27th Aug 2024 07:32
(Sharecast News) - Mining titan BHP reported a bigger-than-expected increase in full-year underlying profits, helped by record volumes of iron ore and higher copper output, but warned of an "uneven" recovery in China.
The world's largest miner said underlying profits for the 12 months to 30 June were $13.7bn, up 1.8% on last year and well ahead of the $13.49bn projected by analysts.
However, attributable profit slumped 39% to $7.9bn, held back by a $5.8bn exceptional loss comprising a $2.7bn impairment of Western Australia Nickel and a $3.8bn charge related to the Samarco dam failure in 2015, which caused a giant mudslide that killed 19 people.

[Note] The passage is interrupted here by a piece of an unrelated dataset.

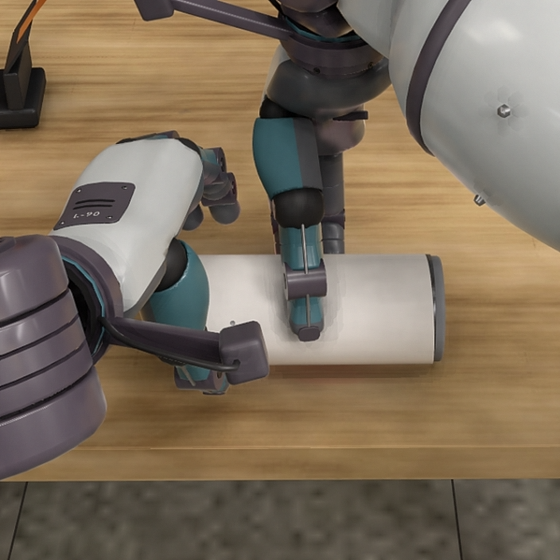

Revenues were up 3% on last year at $55.7bn, mainly due to higher prices of iron ore and copper, where sales volumes also increased 3% and 5% respectively. This was partially offset by lower energy coal and nickel prices, and lower steelmaking coal volumes after the disposal of its Blackwater and Daunia mines in April.
Net operating cash flow increased by 11% to $20.7bn, while net debt reduced to $9.1bn from $11.2bn a year earlier.

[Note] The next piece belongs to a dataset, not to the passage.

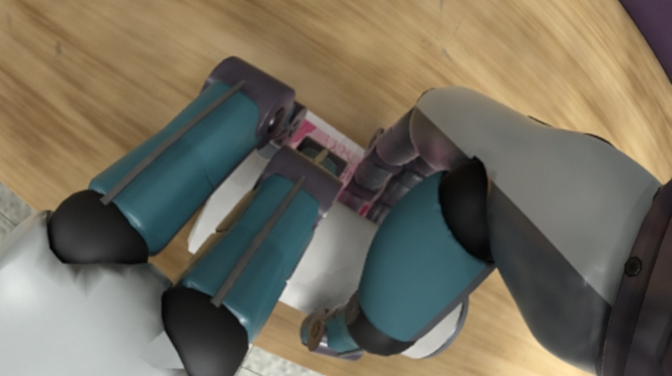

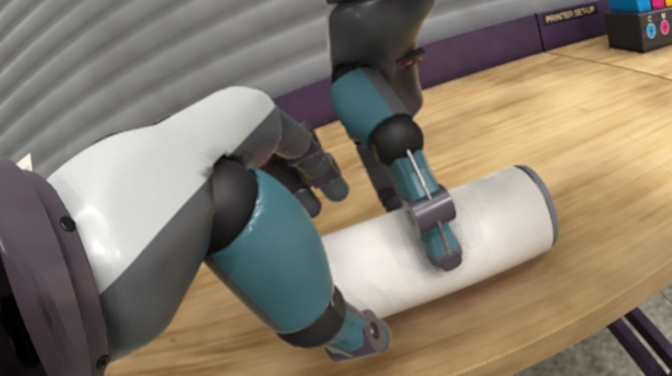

The company announced a final dividend of 74 cents a share, equivalent to a 53% payout ratio, bringing the total dividend for the year to $1.46.

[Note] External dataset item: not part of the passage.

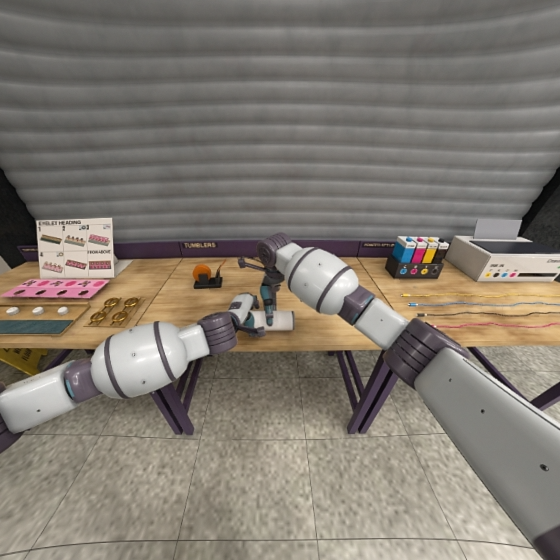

Looking ahead, BHP said major economies are expected to diverge in their growth outlooks, with developed economies starting to face "less of a drag" from higher interest rates.
For China in particular, the company reiterated its long-term view that the economic transition could accelerate its demand shift increasingly towards "future-facing commodities".
However the recovery in China's end-use sector still remains mixed. "The Chinese economy has been volatile since CY23, with a steady recovery in a range of sectors important to copper demand, for example power infrastructure, transport and consumer durable goods. Weakness however continued in the steel-intensive real estate sector."